With His New Mini-Album, Martin Gore Aims for the Animal That Resides in the Human Heart
More refined—if less adventurous—these days, the Depeche Mode maestro provides a glimpse into his working process with The Third Chimpanzee

As the principal songwriter in Depeche Mode, Martin Gore has had an incalculable impact on the landscape of electronic music, but he hasn’t done so without help. Gore’s best-known songs, of course, have been inhabited by Depeche Mode frontman David Gahan, who has consistently infused them with a rare combination of melodrama and raw authenticity, not to mention the powerful allure of his voice alone. Likewise, the moodiness that has always been so integral to those songs has largely come courtesy of other hands on deck: producer and Mute Records founder Daniel Miller at first, followed increasingly by the band’s one-time resident producer/multi-instrumentalist Alan Wilder who, for a 10-year stretch from 1983 to 1993, supplied the lion’s share of the sonic architecture for classic Depeche Mode albums like Music for the Masses and Violator.
Which is not at all to diminish the value of Gore’s contributions. In fact, one of Gore’s greatest strengths lies in his ability to let others like Gahan and Wilder go all-in on bringing his material to life. But even on his own—whether putting his own electro-pop stamp on a set of pop/rock covers for his 2003 full-length solo debut Counterfeit2, or unveiling his own instrumentals for his 2015 sophomore full-length MG—Gore has managed to summon the essential spirit and tone of Depeche Mode’s sound, if in more rudimentary form.

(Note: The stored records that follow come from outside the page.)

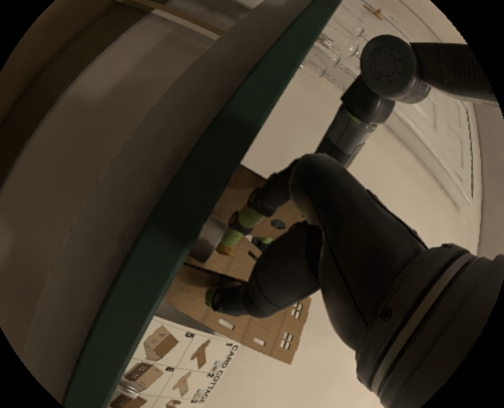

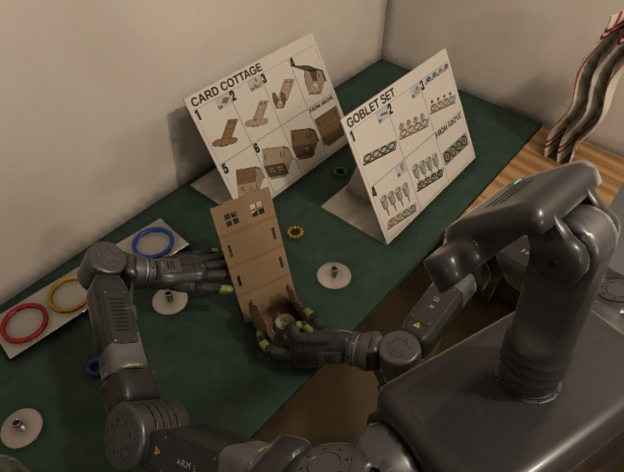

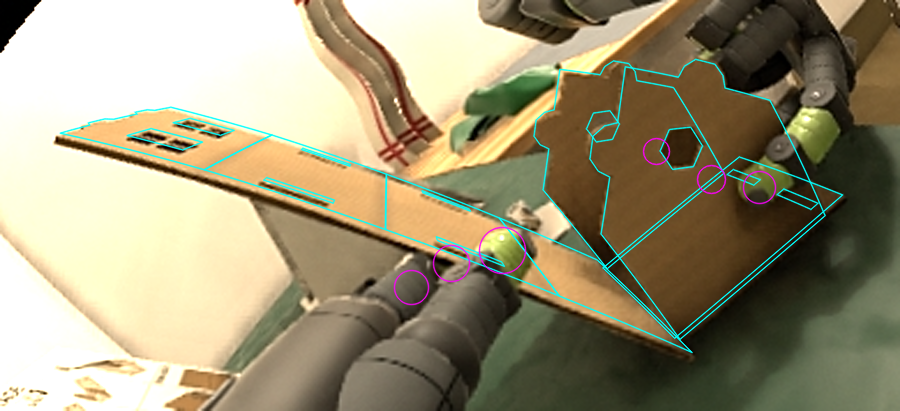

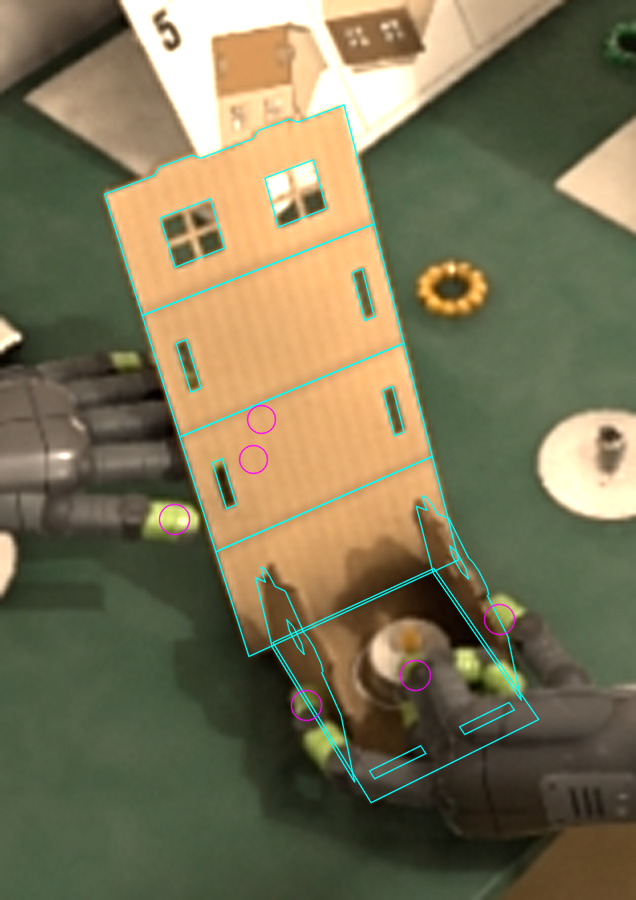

For fans who find themselves craving those familiar DM ingredients, only without a strong narrative thrust, there’s probably no better place to turn than MG, which gives listeners a kind of assembly-line view of the individual motifs that comprise Gore’s vocabulary.
On his new EP The Third Chimpanzee, Gore once again reaches for his usual trademarks: the clanging of synthetic marimba-like textures (“Howler,” “Capuchin”), siren wails that conjure images of sentient machines crying out in torment (“Howler”), throbbing bass interlaced with ticking beats (“Mandrill,” “Vervet,” “Capuchin”) and—let’s not forget—melody (all of the above). Absent are the pinging synth arpeggios that mimic nylon guitar strings. (Or is it vice-versa?) Either way, Gore does splash the tracks with some typically spartan electric guitar flourishes. Longtime followers of Gore’s work, though, might find themselves thinking they’ve heard all of this before—many times. They wouldn’t be wrong.

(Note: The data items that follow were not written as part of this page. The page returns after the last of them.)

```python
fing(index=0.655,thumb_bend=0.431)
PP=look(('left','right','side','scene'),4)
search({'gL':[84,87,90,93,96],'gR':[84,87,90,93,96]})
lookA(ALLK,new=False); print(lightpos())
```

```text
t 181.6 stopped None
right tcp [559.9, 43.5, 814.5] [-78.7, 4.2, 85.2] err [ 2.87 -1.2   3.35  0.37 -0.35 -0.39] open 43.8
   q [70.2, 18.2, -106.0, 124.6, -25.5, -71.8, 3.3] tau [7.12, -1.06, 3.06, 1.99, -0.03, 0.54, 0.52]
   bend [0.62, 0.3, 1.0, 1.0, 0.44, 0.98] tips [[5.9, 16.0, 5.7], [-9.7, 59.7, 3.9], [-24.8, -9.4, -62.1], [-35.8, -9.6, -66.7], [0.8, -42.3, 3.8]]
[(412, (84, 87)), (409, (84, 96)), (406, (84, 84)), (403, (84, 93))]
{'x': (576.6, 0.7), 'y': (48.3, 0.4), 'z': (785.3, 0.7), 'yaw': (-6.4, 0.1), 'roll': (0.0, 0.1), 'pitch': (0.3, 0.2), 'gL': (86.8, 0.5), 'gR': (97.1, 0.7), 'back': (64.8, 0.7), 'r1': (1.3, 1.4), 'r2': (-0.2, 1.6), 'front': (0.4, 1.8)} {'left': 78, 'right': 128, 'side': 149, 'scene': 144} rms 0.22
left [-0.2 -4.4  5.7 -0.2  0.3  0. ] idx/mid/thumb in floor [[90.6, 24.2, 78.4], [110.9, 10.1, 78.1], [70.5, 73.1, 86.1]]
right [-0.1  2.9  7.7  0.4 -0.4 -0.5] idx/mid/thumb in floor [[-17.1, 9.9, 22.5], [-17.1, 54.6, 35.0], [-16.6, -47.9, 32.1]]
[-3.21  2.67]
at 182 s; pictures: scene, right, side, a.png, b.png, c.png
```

At first, listeners will have to squint for indications that Chimpanzee offers anything that Gore didn’t already serve up on MG. And, at just five tracks to MG’s 16, it’s easy to get the impression that Gore, admittedly at something of a creative ebb from being stuck at home all day lately, was content to half-ass it through a handful of instrumentals just to fight off boredom at a time when he wasn’t feeling inspired to write any lyrics. Perhaps Gore didn’t have anything to say here? Well, appearances can be deceiving. Where each MG track consisted, more or less, of a repeating pattern that had yet to be stripped down to a hook and re-assembled into a proper backing track for a song, The Third Chimpanzee integrates those ideas into seemingly simple pieces of music. To put it another way, you can look at MG as a complete album’s worth of the demos Gore would present for a Depeche Mode record, whereas The Third Chimpanzee stands on its own.

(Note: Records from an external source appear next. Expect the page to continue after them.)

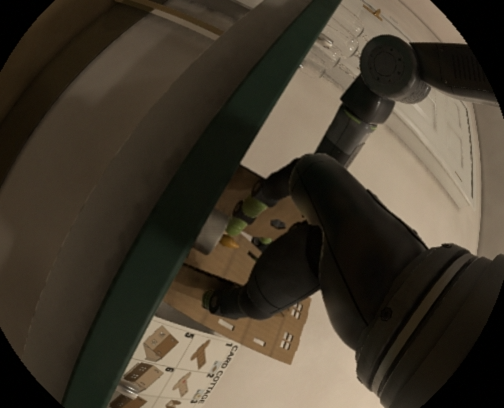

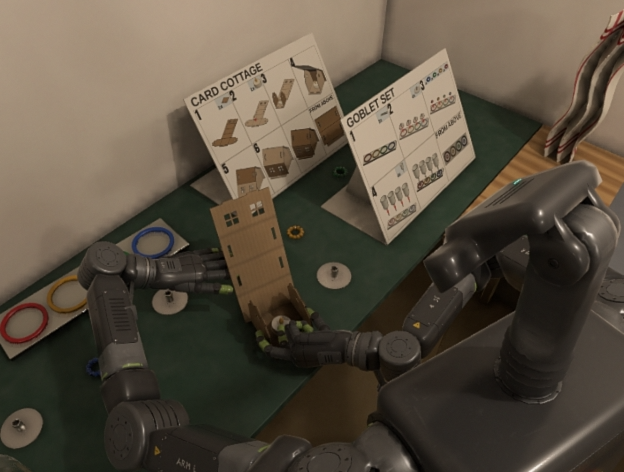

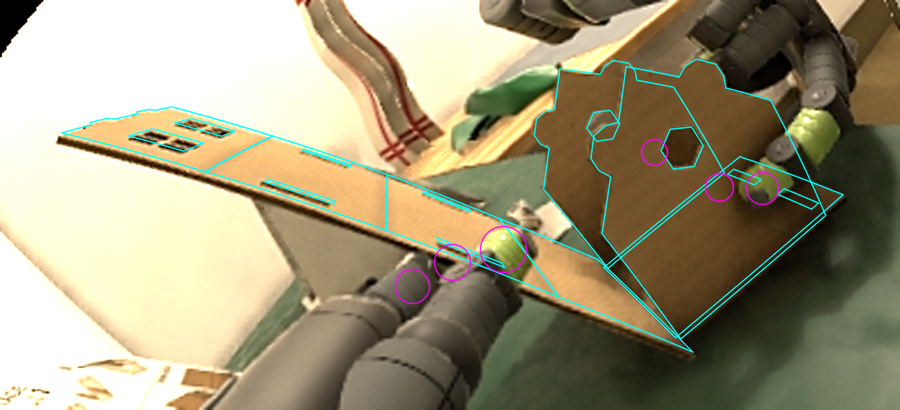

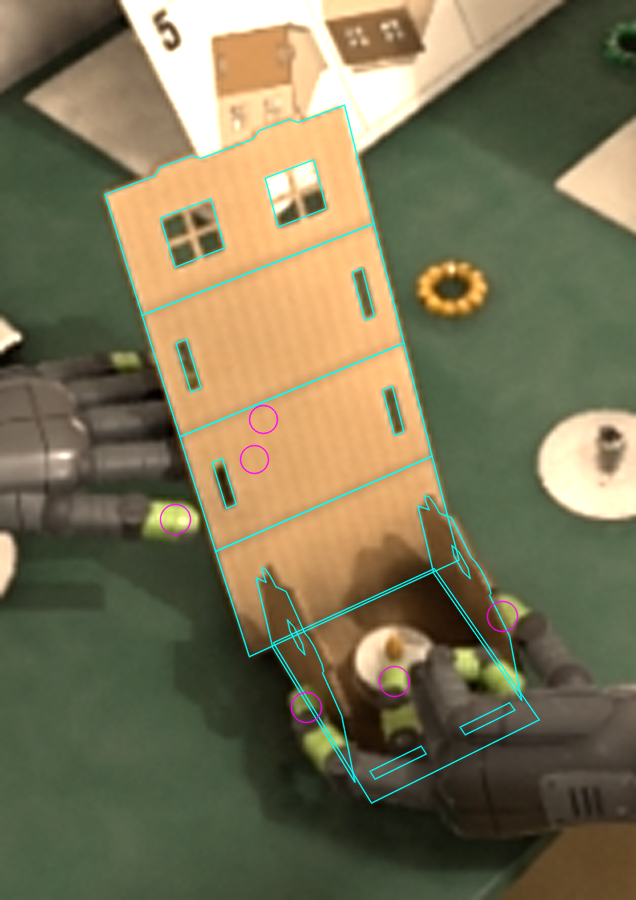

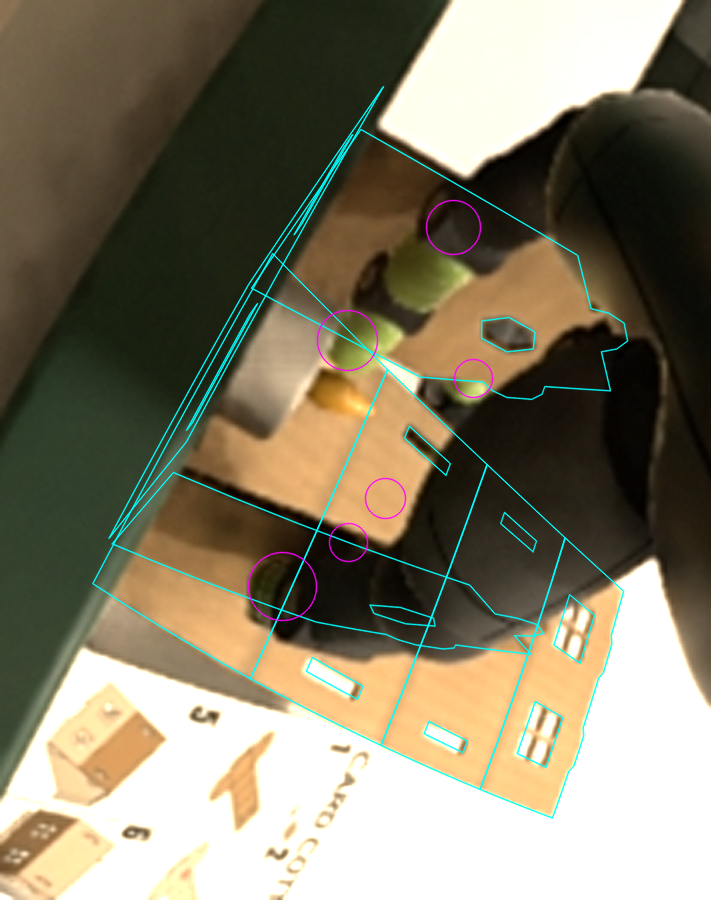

Sure, longtime fans will find themselves playing an involuntary game of “name that tune” with all the elements here that could have been lifted straight from the DM repertoire. Over time, though, these new tracks reveal a delicate interplay of moving parts. On “Mandrill,” for example, Gore puts together a rhythmic jigsaw puzzle out of deep-pitched bass pulses, tap-dancing percussion, cymbal slurs, echoing thunder claps, synth gurgles, ghostly fumes and an alternating three- and five-note “guitar” hook. Not only do all the parts fit perfectly, but they also push and pull against one another so as to induce a not-unpleasant sensation of being spun around and tugged on by multiple pairs of hands—but that’s only if you stop to pay attention. The more immediate reaction is to want to dance.